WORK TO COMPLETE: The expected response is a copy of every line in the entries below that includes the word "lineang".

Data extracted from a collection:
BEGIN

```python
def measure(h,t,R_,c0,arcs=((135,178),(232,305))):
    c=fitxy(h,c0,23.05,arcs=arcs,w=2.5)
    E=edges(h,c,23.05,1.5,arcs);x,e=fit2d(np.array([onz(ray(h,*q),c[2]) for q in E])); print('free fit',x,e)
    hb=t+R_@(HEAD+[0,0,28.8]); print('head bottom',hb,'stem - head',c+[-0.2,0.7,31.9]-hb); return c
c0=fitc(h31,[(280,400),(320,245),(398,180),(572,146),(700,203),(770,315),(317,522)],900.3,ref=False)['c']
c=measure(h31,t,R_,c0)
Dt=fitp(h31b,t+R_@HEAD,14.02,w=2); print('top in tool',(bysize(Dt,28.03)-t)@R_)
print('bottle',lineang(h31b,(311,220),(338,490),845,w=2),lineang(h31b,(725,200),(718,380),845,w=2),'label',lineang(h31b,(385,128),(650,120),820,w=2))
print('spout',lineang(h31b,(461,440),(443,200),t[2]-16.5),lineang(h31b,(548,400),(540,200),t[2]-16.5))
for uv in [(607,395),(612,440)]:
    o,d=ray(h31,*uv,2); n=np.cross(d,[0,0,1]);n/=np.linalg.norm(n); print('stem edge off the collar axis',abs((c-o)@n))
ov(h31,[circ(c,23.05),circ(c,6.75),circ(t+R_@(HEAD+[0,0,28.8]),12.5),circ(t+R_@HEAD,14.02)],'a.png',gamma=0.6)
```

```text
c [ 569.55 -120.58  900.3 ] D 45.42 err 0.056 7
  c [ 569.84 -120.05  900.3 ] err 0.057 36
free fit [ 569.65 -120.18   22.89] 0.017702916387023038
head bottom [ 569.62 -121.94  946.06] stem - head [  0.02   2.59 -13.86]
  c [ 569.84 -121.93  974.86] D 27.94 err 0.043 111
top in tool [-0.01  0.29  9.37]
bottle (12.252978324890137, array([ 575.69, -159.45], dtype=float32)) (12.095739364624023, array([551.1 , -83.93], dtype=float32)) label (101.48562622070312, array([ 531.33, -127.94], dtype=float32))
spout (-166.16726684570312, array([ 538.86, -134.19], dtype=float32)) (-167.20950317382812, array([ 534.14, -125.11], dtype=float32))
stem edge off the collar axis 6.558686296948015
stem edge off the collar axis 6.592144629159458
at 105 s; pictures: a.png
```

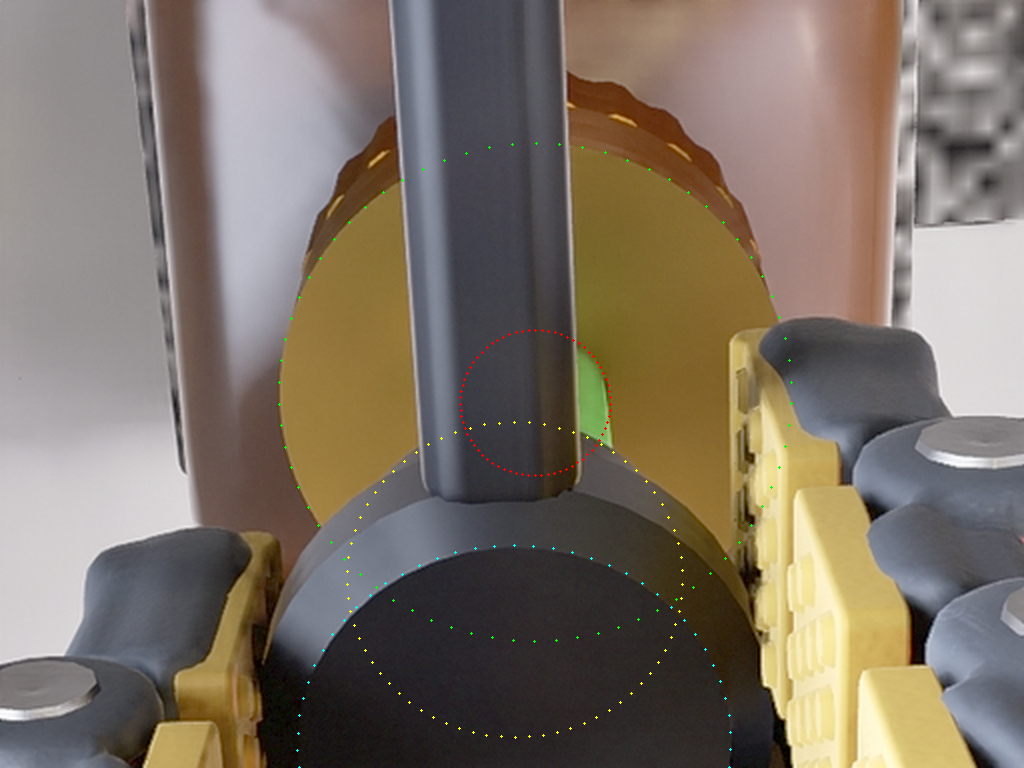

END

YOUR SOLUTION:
print('bottle',lineang(h31b,(311,220),(338,490),845,w=2),lineang(h31b,(725,200),(718,380),845,w=2),'label',lineang(h31b,(385,128),(650,120),820,w=2))
print('spout',lineang(h31b,(461,440),(443,200),t[2]-16.5),lineang(h31b,(548,400),(540,200),t[2]-16.5))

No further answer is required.